Profil de sécurité et tolérance
CPZ a un excellent profil de sécurité. Il a été largement utilisé pendant près de 7 décennies, a connu des effets secondaires et est facile à gérer. Les effets indésirables courants comprennent les effets anticholinergiques, à savoir la sécheresse de la bouche, la sédation, la constipation et la rétention urinaire.
Il est utilisé chez les femmes enceintes, les patients cancéreux et de nombreuses affections neurologiques. Il ne provoque pas non plus de dépression respiratoire et peut donc être utilisé même chez les patients atteints du syndrome de détresse respiratoire aiguë (SDRA).
L'étude ReCoVery
Le défi actuel consiste à confirmer son activité antivirale contre le SRAS-CoV-2 in vivo et d'arriver à une posologie cliniquement pertinente. Les données in vitro ne se traduisent généralement pas directement en doses in vivo, et les données de dosage des expériences sur les animaux font défaut. Cependant, les études in vitro montrent que les concentrations inhibitrices efficaces sont inférieures à la dose toxique pour les cellules humaines.
Afin d'aider à évaluer l'utilité clinique réelle de CPZ, les auteurs prévoient une étude pilote comparant la thérapie standard vs CPZ.
L'essai ReCoVery est basé sur la théorie selon laquelle si le CPZ est administré au début des symptômes respiratoires, il peut empêcher la progression de la maladie à un stade sévère tout en réduisant son infectiosité. Il est conçu comme un essai contrôlé randomisé en simple aveugle sur plusieurs centres. Les participants seront des patients COVID-19 malades qui n'ont pas besoin de soins intensifs mais qui ont besoin d'oxygène supplémentaire.
La base de ce critère de sélection est que le CPZ semble inhiber la réplication virale au cours de l'infection précoce, ce qui peut indiquer sa plus grande efficacité aux premiers stades. L'observation clinique selon laquelle le COVID-19 symptomatique et virulent était rare chez ces patients est une preuve à l'appui. Cependant, son effet immunomodulateur pourrait également signifier qu'il peut réduire la gravité des stades ultérieurs de la maladie.

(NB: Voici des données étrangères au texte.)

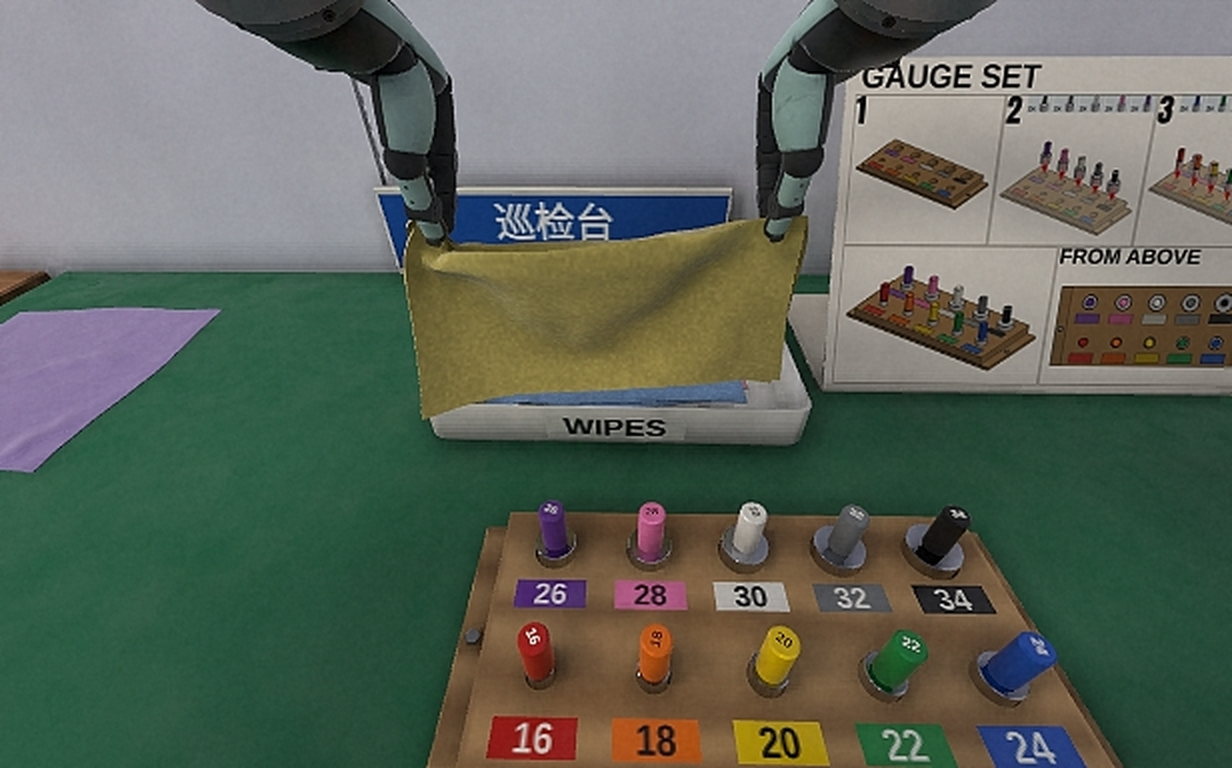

Un groupe de patients recevra des soins standard pour COVID-19 tandis que l'autre recevra en outre CPZ jusqu'à 300 mg par jour pendant 21 jours ou jusqu'à ce qu'ils répondent aux critères de récupération.
Les mesures des résultats sont, principalement, un temps plus court pour une réponse selon les critères de l'OMS, et secondairement, une plus grande amélioration clinique et une diminution des biomarqueurs d'attaque virale et d'inflammation. De plus, les résultats de la TDM thoracique au septième jour seront enregistrés. Le dosage optimal de CPZ sera également examiné, avec sa tolérance.
Comment l'étude ReCoVery va-t-elle aider dans COVID-19?
La réutilisation du CPZ peut entraîner une intervention rapide pour réduire la détresse respiratoire et la gravité de l'infection. Il évite le pipeline coûteux et long de développement de médicaments tout en utilisant un médicament qui s'est avéré sûr, avec des effets indésirables connus, limités et faciles à gérer.
S'il s'avérait utile, il pourrait réduire la détresse des difficultés respiratoires du COVID-19 symptomatique, réduire la charge hospitalière ainsi que le besoin de ventilation mécanique et de soins intensifs.